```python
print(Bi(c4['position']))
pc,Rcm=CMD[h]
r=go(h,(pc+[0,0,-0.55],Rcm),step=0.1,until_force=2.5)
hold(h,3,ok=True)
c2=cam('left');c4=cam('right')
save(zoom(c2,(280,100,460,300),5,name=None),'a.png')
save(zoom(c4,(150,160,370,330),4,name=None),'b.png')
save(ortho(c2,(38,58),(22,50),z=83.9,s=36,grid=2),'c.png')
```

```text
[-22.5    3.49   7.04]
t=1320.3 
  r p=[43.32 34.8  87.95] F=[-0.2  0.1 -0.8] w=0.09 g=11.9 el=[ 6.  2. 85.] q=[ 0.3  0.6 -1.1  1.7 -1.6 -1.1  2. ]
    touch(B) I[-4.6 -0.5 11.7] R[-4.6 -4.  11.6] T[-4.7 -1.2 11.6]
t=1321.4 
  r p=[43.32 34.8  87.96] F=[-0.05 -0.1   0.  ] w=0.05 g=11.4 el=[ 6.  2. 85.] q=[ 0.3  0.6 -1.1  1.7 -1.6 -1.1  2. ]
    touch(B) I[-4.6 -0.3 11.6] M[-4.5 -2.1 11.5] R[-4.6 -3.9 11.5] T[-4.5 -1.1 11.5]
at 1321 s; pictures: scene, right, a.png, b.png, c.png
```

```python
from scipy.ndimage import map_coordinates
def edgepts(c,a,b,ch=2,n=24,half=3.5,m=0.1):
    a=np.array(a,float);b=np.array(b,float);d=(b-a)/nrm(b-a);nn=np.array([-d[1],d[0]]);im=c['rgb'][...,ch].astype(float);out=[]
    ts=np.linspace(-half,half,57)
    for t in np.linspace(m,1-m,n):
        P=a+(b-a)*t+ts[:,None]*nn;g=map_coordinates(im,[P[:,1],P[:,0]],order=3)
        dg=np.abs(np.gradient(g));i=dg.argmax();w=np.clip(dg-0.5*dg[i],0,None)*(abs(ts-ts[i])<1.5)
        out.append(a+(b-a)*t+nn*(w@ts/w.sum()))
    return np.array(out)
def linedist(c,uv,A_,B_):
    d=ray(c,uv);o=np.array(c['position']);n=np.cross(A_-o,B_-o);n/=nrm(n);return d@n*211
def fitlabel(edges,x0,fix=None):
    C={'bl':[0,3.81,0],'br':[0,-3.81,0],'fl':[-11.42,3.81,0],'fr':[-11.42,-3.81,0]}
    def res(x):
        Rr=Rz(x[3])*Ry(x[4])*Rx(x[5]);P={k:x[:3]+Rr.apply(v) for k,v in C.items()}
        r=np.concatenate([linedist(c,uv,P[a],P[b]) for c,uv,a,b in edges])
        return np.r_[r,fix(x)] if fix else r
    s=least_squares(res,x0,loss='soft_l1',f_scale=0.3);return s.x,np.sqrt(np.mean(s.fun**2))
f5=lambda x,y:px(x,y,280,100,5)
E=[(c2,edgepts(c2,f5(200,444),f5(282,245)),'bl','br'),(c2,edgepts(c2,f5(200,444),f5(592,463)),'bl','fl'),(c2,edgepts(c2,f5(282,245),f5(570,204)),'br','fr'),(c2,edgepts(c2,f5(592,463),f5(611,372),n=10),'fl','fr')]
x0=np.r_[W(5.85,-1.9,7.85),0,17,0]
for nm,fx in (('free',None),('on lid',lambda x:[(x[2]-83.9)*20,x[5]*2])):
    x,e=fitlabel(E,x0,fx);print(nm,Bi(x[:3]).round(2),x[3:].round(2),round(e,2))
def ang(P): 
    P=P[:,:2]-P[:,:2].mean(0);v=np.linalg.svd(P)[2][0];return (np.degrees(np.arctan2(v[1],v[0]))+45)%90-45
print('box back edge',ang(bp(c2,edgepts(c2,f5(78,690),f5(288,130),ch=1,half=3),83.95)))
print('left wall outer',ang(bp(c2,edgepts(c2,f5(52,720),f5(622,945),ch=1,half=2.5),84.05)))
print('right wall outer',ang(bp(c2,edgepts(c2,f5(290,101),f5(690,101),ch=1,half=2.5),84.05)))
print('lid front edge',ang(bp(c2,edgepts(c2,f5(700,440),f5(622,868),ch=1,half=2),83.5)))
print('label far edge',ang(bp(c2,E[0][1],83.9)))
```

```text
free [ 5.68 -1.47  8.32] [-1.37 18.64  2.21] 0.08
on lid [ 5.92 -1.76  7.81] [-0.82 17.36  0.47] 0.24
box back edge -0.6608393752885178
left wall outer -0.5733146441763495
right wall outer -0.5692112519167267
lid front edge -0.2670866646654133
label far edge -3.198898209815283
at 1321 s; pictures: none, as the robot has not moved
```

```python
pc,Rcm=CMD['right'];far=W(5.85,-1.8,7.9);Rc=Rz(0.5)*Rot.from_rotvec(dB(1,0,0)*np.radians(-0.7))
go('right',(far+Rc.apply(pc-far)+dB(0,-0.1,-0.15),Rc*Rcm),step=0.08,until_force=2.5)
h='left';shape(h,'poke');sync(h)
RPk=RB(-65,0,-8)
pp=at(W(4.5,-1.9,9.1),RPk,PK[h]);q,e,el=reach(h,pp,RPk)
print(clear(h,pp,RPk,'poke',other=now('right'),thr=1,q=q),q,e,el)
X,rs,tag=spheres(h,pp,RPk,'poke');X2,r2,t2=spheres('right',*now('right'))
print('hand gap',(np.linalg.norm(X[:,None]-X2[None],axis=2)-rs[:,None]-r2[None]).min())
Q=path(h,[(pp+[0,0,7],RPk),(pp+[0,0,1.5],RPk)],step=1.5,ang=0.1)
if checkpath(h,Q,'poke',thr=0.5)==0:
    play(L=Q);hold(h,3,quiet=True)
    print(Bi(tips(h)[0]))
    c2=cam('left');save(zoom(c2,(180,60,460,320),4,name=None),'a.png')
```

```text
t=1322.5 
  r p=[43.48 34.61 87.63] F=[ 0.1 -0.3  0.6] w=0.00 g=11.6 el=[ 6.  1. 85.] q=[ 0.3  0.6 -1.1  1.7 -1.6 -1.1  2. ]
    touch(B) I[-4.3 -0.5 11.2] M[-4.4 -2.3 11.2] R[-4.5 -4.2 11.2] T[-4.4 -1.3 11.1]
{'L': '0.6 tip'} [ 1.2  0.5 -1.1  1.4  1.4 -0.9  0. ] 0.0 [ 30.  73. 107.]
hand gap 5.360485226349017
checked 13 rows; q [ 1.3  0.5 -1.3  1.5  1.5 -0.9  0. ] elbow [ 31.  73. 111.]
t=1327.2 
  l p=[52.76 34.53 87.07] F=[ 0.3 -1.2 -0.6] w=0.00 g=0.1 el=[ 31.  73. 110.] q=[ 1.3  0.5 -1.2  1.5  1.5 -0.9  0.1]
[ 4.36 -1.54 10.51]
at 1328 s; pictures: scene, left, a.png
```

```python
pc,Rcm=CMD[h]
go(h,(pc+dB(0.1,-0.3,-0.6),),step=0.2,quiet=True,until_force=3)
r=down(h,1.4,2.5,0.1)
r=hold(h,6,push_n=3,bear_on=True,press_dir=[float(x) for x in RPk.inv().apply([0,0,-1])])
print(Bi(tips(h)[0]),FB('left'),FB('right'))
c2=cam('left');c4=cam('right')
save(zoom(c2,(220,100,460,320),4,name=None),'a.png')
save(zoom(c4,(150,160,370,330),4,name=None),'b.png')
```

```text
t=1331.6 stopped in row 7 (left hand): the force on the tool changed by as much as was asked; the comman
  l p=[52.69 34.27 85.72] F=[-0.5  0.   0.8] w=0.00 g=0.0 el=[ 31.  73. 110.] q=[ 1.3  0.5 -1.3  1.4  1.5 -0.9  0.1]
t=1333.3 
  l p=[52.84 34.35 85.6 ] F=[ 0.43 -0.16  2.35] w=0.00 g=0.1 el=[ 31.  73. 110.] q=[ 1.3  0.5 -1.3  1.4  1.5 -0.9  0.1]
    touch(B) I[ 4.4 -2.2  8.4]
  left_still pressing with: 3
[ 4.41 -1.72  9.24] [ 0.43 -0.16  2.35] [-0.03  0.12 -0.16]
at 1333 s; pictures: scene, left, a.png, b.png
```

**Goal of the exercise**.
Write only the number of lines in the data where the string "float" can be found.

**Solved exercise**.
2